Вместе с теми, кого он позвал. Крикс прошел через главную комнату таверны и вышел с ними в переулок.
— Как поступить с этим негодяем? — спросил Крикс товарищей, когда те окружили его.
— Чего там спрашивать? — ответил Брезовир. — Прикончить, как бешеную собаку!
— Отпустить его — это все равно что самим предать себя, — сказал другой.
— Оставить живым или держать его где-нибудь заложником опасно, — заметил третий.
— Да и где могли бы мы его спрятать? — спросил четвертый.
— Итак, смерть? — сказал Крикс, окидывая товарищей вопрошающим взглядом.
— Улица пустынна.
— Отведем его на самый верх холма, на другой конец улицы…
— Mors sua, vita nostra,[135] - поучительным тоном заметил Брезовир, нещадно коверкая произношение этих четырех латинских слов.
— Да, это необходимо, — подтвердил Крикс, сделал несколько шагов к двери таверны, потом остановился и спросил: — Кто его убьет?
Наступило долгое молчание, и наконец кто-то сказал:
— Убить безоружного и беззащитного…
— Был бы у него меч… — произнес другой.
— Если бы он мог и хотел защищаться, я взял бы это на себя, — сказал Брезовир.
— Но убить безоружного… — сказал самнит Торквато.
— Вы храбрые и благородные люди, — сказал с волнением Крикс, — люди, достойные свободы! Но для нашего общего блага кто-нибудь должен победить свое отвращение и выполнить приговор, который вынес в моем лице суд Союза угнетенных.
Все умолкли и наклонили головы в знак согласия и повиновения.
— К тому же, — сказал Крикс, — разве он пришел сразиться с нами равным оружием и в открытом бою? Разве он не шпион? Если бы мы его не накрыли в его тайнике, разве он не донес бы на нас спустя два часа? Завтра нас всех потащили бы в Мамертинскую тюрьму, а через два дня распяли бы на Сестерциевом поле.
— Да, верно, верно, — тихо произнесли несколько гладиаторов.
— Итак, именем суда Союза угнетенных, приказываю Брезовиру и Торквато убить этого человека.
Оба гладиатора, которых назвал Крикс, в знак согласия наклонили головы, и все возвратились вместе с Криксом в таверну.
Сильвий Гордений Веррес с тревогой ожидал решения своей судьбы; минуты ему казались часами, а может быть, даже веками. Когда он остановил свой взгляд на Криксе и его спутниках, входивших в таверну, он побледнел как полотно, и глаза его наполнились ужасом, — он не прочел на их лицах ничего утешительного.

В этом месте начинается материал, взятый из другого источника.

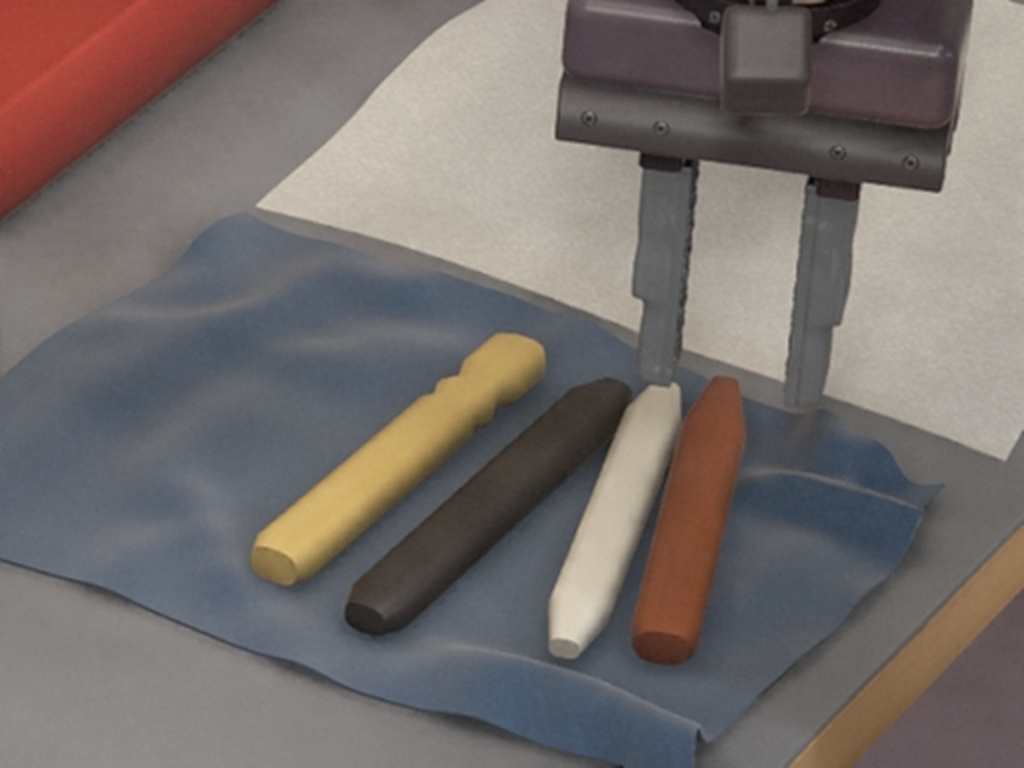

— Скажите, вы простили меня? — спросил он, и в голосе его послышались слезы. — Вы сохраните мне жизнь?.. Да?.. На коленях молю вас, заклинаю жизнью ваших отцов и матерей ваших, всем, что дорого вам… Смиренно умоляю вас!..
— Мы лишены отцов и матерей, — мрачно ответил Брезовир, и лицо его потемнело.
— У нас отняли все, что было нам дорого! — произнес другой гладиатор, и глаза его блеснули гневом и местью.
— Встань, мерзавец! — приказал Торквато.
— Молчите! — крикнул Крикс и, обернувшись к отпущеннику Гая Верреса, добавил: — Ты пойдешь с нами. В конце этого переулка мы посовещаемся и решим твою судьбу.
Сделав знак, чтобы подняли и увели Сильвия Гордения которому оставили последнюю надежду для того, чтобы он не оглашал улицу воплями, Крикс вышел в сопровождении гладиаторов, тащивших полумертвого отпущенника; он не сопротивлялся, не произнес ни слова.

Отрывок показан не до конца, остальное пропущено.